Rent growth in the San Diego industrial market shows no signs of slowing so far in 2021. Driven by heightened demand from logistics users and life sciences firms expanding across the region over the past year, annual rent growth has reached its highest point in two years, at 5.7%.
Year to date, rents in the logistics and flex sectors are up 3% already, an annualized rate of more than 7%, while rents in specialized inventory have grown by 2.1% in the early going of 2021. On a year-over-year basis, rents in the logistics sector, which includes distribution and warehousing facilities, are up 6.5%, while flex rents have grown by 5.2%.

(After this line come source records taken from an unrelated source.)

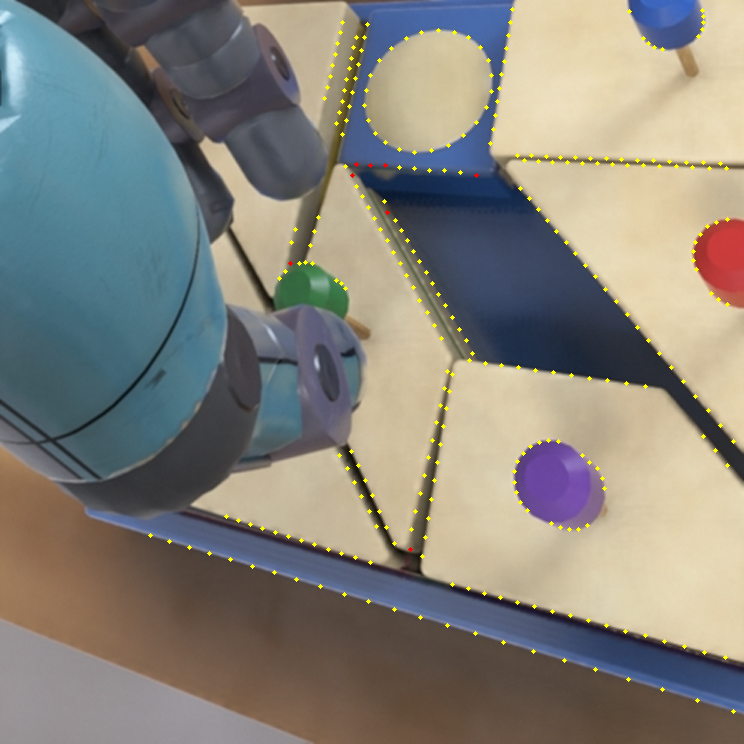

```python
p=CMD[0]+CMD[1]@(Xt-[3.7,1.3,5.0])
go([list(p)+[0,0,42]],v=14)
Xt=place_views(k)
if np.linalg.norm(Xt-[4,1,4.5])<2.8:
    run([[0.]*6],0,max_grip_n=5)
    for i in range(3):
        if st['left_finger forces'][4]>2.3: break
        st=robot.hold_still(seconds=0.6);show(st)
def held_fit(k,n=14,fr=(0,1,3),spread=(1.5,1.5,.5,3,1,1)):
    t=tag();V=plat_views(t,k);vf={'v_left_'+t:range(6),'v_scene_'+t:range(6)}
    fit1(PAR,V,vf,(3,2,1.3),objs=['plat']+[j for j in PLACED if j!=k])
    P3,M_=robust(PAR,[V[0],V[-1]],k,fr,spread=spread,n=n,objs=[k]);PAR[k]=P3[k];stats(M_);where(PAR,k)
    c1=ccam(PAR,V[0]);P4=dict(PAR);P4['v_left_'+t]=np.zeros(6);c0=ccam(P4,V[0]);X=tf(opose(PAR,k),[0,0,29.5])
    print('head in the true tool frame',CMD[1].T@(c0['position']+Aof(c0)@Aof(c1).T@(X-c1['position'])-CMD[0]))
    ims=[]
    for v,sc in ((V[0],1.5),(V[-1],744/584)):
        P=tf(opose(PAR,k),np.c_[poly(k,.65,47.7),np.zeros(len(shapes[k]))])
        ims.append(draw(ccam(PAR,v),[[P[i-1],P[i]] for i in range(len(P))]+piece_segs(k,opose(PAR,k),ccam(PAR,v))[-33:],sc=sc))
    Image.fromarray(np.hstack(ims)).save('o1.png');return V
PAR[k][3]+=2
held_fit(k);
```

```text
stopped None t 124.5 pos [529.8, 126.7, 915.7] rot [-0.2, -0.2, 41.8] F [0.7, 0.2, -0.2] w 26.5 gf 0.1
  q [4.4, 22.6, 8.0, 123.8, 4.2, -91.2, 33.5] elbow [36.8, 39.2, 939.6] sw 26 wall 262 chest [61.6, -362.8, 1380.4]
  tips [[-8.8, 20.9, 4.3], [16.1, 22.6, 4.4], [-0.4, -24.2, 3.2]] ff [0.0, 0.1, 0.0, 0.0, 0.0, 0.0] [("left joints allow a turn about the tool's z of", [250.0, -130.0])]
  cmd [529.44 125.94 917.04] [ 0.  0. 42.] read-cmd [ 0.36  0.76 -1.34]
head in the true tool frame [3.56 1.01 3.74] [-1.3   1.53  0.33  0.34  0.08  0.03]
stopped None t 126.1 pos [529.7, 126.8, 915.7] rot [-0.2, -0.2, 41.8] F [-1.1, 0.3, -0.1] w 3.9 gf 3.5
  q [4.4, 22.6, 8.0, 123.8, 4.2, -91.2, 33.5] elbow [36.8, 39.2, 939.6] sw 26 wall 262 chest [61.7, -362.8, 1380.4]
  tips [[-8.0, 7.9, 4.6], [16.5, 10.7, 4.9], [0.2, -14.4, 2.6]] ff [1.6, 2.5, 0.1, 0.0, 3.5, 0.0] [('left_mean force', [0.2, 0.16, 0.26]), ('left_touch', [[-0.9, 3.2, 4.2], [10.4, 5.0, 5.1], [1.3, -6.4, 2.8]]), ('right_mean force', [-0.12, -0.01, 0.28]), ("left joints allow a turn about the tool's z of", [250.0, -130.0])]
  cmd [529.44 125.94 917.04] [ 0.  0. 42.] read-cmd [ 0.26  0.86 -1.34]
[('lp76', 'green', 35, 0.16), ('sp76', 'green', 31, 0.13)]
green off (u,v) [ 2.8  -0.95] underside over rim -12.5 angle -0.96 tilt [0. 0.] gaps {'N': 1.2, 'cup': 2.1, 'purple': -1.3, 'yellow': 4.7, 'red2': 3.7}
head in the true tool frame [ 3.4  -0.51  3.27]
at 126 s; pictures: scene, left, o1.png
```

Otay Mesa continues to lead the region in rent performance, with rents growing 7.3% year over year, and logistics inventory is leading that surge with 8.1% annual growth. The heavy speculative pipeline in the submarket has done little to dent recent momentum. There’s 1.8 million square feet of available space in the pipeline, although demand has risen to fill new buildings as they deliver. That was the case in the first quarter of 2021, when three buildings at Majestic Realty’s Majestic Sunroad Center, all built on a speculative basis, delivered and were fully occupied by the end of the quarter.
In San Diego’s core life science node in the Sorrento Mesa area and in Torrey Pines, rents have grown by 3.6% and 3%, respectively, year to date, in flex inventory.
That industrial sector has been particularly hot as biotech firms continue seeking out space to expand into and judging by recent venture capital investment in San Diego, the faucet doesn’t appear to be shutting off any time soon. Roughly $2.4 billion was raised by San Diego start-ups during the first quarter of 2021, according to Connect/San Diego Venture Group, with several local biotech firms raising more than $100 million. That was a 200% increase compared to the first quarter of 2020. Last year, CUE Health raised $100 million to help accelerate the development of rapid COVID-testing kits. That was followed by the firm receiving a nearly $500 million award from the Department of Defense, both of which allowed the firm to expand into an additional 200,000 square feet in Vista in 2021.
When comparing rent growth among building sizes, bigger appears to be better. Annual rent growth for industrial and flex facilities larger than 200,000 square feet is 6.6%, and it’s 6.4% for buildings between 100,000 to 200,000 square feet. The next smaller slice, buildings between 50,000 and 100,000 square feet, have recorded rent growth above the region’s average at 6.1%. Rent growth in smaller buildings below 50,000 square feet, often manufacturing facilities occupied by local firms, have the lowest rent growth, with year-over-year growth of 5.1%.